齊寡婦家言觀色,肚內雪亮。不禁噗嗤一笑,兩隻眼卻不斷的在他臉上掃來掃去,而且不斷的問他:「武功何人傳授?尊夫人名震川南,得意的是那門功夫?四川情形怎樣?」等等的話,楊展心煩意亂,又不便不順口答話。心裡有一番話,想說出來。卻又難以出口。一時摸不準對方這樣厚待,有無別意?這種智計百出,雄據一方的巾幗怪傑,性情最難捉摸,和雪衣娘虞錦雯是另一路道,說不定,一翻臉,便成怨仇。在他心腸紛亂,食不知味當口,不料齊寡婦突然說道:「楊相公一心想救虞二麻於,除出香巢血案一層關係以外,還有別的淵源沒有?」楊展說:「虞二麻子也是同鄉。」齊寡婦笑道。「大約是看在一位虞姑娘面上罷?」楊展吃了一驚,立時明白,他們乘我主僕昏醉當口,連我們行囊都搜查過了,她沒看到鹿杖翁那封信,怎會知道虞錦雯和虞二麻子的關係。
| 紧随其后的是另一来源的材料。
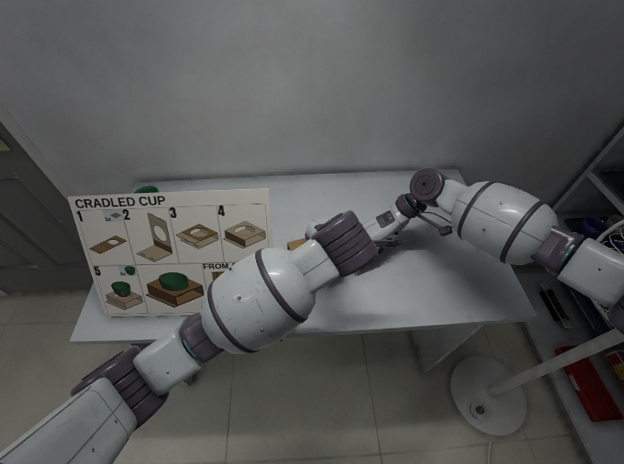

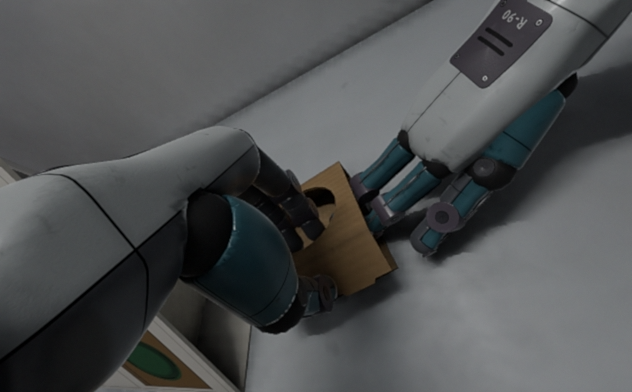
當面不便點破,點著頭說:「虞錦雯是我一位義姊,是虞二麻子的侄女,不過在京時,並沒和虞二麻子見過一面,事後才知道的。」齊寡婦笑道:「現在虞二麻子已落他仇人之手。性命只在呼吸之間,他仇人便是浮山嶺寨主飛槊張。」楊展說:「我在沙河鎮聽虞二麻子說起早年和飛槊張結樑子的事,不過當年虞二麻子當差應役,身不由己,一鏢之仇,情或可恕。」他說到這兒,俊目一張,英氣勃發,侃然說道:「我自身尚且落入夫人掌握,雖蒙禮待,總是萍水初逢,當然不能替他求情,不過夫人智勇兼備,胸襟勝似丈夫,餉銀既已如願,象這種年邁退役,不足重輕之人,殺之不武,何不網開一面呢?這是我隨便一說。夫人智慮周詳,自有權衡,魚已落網,我也不便代他屈膝求命。」他說得不抗不卑,語氣之間,也有點露出鋒芒來了。齊寡婦微然一笑,突又問道:「欽派太監王相臣,應該不應該網開一面呢?」楊展脫口說;「這種禍國權監,人人得而誅之。」齊寡婦介面道:「相公也恨這種人,和這種人混在一起的人,也不是沒有可殺之理。」

楊展一聽,語帶冰霜,暗喊「要壞了,虞二麻子老命難保。」一時沒法答腔,卻聽她又緩緩的說:「這些小事,不必掛懷,明日便有分曉。」她撇開了虞二麻子的事,卻談起天下大勢來,嬌音嚦嚦,雄辯滔滔,有許多事,楊展還從未聽人說過,從她這番話裡,可以窺測她雄心不小,江湖上把他當作綠林英雄,還是小看了她,想不到陰差陽錯,碰到了這位紅粉怪傑。